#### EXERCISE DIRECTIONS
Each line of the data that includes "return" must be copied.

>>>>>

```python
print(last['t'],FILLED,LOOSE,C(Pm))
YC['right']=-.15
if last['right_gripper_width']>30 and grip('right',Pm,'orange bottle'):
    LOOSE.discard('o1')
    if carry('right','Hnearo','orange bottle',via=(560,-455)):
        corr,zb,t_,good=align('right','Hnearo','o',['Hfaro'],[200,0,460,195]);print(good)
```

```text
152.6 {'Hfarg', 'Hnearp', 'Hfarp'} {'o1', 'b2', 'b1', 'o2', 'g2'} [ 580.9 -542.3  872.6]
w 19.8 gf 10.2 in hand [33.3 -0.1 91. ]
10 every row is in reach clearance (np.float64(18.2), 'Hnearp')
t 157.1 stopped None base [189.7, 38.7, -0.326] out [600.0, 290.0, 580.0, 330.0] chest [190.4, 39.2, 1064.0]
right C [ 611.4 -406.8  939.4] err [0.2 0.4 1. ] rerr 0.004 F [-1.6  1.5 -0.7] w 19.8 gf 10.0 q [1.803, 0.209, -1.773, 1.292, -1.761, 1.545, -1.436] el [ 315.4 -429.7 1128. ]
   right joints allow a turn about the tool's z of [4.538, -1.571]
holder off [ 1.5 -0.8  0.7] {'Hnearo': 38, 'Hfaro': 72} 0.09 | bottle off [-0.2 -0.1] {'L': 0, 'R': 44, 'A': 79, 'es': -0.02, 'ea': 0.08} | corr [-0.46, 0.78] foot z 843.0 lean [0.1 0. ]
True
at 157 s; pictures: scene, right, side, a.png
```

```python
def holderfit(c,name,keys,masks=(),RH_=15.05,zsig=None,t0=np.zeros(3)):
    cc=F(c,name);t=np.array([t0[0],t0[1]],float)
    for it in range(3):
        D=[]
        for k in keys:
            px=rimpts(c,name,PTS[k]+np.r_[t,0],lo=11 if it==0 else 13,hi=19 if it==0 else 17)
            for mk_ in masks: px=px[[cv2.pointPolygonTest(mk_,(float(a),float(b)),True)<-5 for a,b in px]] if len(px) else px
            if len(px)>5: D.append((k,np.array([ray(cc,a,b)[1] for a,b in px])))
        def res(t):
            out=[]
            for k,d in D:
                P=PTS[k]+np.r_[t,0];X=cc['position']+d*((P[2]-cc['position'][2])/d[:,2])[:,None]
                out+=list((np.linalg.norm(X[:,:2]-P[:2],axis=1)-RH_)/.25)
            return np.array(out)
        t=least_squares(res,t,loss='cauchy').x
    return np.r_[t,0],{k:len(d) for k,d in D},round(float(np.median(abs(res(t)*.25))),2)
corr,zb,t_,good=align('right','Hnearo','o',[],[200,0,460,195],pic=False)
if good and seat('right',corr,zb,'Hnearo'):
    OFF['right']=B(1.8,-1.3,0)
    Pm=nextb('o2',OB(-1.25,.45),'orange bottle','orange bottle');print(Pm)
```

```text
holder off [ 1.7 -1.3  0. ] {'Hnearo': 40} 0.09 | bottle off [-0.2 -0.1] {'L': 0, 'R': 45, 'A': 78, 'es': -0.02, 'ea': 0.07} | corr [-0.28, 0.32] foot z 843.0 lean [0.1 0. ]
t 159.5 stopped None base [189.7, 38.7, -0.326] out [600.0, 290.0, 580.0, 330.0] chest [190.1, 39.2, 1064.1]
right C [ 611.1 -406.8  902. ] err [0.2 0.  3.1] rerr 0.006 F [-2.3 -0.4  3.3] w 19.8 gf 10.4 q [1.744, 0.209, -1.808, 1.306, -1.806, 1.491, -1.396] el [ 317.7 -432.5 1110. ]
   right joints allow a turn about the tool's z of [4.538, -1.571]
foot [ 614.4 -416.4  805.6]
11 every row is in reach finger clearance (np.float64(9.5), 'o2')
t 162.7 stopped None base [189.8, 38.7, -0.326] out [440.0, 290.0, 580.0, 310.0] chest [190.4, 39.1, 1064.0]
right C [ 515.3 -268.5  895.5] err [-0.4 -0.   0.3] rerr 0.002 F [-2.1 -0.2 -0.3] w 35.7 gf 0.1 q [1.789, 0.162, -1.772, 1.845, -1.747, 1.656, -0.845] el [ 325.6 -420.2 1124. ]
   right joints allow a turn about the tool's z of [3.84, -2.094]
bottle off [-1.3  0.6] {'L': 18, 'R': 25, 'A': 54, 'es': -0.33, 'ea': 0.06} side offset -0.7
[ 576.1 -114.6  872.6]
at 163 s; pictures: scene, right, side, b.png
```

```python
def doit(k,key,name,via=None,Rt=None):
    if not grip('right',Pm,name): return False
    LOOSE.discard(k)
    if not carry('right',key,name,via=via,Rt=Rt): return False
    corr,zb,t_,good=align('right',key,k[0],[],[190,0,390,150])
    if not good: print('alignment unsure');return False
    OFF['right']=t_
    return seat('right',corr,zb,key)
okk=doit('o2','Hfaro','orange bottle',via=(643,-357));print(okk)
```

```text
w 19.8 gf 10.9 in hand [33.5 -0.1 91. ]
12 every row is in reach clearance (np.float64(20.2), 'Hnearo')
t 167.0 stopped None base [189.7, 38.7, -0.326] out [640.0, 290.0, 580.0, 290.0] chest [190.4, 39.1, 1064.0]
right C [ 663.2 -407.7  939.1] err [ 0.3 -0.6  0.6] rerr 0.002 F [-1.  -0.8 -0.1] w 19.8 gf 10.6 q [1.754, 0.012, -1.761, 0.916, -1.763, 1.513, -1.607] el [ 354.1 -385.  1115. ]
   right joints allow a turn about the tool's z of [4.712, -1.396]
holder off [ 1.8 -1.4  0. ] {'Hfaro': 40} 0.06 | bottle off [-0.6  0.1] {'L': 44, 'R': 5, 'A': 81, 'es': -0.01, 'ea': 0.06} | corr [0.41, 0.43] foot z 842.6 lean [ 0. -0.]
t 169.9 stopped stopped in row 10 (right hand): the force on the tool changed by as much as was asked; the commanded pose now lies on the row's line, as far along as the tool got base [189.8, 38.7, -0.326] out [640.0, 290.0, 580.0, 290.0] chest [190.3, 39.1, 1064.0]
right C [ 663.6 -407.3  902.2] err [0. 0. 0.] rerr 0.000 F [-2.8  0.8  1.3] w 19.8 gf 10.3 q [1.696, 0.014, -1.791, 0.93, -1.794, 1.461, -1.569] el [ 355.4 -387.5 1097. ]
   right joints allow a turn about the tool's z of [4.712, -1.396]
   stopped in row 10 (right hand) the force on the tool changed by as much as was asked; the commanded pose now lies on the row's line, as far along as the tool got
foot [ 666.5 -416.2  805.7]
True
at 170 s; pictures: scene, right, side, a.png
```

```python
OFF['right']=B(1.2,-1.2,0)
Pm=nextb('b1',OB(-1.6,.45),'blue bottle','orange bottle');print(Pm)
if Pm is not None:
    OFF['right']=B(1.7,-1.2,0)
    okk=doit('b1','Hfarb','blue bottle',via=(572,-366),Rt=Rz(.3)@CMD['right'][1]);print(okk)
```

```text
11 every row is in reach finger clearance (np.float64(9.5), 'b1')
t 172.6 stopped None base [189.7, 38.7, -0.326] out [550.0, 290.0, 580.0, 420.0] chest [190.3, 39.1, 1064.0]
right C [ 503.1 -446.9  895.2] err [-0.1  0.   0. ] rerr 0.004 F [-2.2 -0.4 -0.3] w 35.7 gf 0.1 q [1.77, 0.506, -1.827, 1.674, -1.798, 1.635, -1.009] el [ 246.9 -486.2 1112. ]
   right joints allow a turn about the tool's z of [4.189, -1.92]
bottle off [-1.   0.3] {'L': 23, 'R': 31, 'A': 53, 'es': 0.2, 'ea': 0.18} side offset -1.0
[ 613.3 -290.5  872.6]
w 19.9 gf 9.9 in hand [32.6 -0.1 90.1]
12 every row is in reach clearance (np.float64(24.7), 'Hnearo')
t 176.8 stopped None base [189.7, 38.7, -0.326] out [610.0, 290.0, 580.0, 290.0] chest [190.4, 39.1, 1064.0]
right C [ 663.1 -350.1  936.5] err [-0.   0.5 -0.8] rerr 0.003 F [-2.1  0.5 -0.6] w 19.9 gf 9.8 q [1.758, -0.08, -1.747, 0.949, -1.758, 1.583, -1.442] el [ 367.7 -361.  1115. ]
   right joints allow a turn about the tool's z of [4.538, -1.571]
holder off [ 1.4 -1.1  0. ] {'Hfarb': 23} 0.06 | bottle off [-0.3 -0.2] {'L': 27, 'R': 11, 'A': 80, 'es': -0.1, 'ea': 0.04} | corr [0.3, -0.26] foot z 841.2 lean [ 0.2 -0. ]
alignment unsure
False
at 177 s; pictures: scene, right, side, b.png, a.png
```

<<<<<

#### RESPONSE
            return np.array(out)
    return np.r_[t,0],{k:len(d) for k,d in D},round(float(np.median(abs(res(t)*.25))),2)
    if not grip('right',Pm,name): return False
    if not carry('right',key,name,via=via,Rt=Rt): return False
    if not good: print('alignment unsure');return False
    return seat('right',corr,zb,key)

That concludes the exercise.